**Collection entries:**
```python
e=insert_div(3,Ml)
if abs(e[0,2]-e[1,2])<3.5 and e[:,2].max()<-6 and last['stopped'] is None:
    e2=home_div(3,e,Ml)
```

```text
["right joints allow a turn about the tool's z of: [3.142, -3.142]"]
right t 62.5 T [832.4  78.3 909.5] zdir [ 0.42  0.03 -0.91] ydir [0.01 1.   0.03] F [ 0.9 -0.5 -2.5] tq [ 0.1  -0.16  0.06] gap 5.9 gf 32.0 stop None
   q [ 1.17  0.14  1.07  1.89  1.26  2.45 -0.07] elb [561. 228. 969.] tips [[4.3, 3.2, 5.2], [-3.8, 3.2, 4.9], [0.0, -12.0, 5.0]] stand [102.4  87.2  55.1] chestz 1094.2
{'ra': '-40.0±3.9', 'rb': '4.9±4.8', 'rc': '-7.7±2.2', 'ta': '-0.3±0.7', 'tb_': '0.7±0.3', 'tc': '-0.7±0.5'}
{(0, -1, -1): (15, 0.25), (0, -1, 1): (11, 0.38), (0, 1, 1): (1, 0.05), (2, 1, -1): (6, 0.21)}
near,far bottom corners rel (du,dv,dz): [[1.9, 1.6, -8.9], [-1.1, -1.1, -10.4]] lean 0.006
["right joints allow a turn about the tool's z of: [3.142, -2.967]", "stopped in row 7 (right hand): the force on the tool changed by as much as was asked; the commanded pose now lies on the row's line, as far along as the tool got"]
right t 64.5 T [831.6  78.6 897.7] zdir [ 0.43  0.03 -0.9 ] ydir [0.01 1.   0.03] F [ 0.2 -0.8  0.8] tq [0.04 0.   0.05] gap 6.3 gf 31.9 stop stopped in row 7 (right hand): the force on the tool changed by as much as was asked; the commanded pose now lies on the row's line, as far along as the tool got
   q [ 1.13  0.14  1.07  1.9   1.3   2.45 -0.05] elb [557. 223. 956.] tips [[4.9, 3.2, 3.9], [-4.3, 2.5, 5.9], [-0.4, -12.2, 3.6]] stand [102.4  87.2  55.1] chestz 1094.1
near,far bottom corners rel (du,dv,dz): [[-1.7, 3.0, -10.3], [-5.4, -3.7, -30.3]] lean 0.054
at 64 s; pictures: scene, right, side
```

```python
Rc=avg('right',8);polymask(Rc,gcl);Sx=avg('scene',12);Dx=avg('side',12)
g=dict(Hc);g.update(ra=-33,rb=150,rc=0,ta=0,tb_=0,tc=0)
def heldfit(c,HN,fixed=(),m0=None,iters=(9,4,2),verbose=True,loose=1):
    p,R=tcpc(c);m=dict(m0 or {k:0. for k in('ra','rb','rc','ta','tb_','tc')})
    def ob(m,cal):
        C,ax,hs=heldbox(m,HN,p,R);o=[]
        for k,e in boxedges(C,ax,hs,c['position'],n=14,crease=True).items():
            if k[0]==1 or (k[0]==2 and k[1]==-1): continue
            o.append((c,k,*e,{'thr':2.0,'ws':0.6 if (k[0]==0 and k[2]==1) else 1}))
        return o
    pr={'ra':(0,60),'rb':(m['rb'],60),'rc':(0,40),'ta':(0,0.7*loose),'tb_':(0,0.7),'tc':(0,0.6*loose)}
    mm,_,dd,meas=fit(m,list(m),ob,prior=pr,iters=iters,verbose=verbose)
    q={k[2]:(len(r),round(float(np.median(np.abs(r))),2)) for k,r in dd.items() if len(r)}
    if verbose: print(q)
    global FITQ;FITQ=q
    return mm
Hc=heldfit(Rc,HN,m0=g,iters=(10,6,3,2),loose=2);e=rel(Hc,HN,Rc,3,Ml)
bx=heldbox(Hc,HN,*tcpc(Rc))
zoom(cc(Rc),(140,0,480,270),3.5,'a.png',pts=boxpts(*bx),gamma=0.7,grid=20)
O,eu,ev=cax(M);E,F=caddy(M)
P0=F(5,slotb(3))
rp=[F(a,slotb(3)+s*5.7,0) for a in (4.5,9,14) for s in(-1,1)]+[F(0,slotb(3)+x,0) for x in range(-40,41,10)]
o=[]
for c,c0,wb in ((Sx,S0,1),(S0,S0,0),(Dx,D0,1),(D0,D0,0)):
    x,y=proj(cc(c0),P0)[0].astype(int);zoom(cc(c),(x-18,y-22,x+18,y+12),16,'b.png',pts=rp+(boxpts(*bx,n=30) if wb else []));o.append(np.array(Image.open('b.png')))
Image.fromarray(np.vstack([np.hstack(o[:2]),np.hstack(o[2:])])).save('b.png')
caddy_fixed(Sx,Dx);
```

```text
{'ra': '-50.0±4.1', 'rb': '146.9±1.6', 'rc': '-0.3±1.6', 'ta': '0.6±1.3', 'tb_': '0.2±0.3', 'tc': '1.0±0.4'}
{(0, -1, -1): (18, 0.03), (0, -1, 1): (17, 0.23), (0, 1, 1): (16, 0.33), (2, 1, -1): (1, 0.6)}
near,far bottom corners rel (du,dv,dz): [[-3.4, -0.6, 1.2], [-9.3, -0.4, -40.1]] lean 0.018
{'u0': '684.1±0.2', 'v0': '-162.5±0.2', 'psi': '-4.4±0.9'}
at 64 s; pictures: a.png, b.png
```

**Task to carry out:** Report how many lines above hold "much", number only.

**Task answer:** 2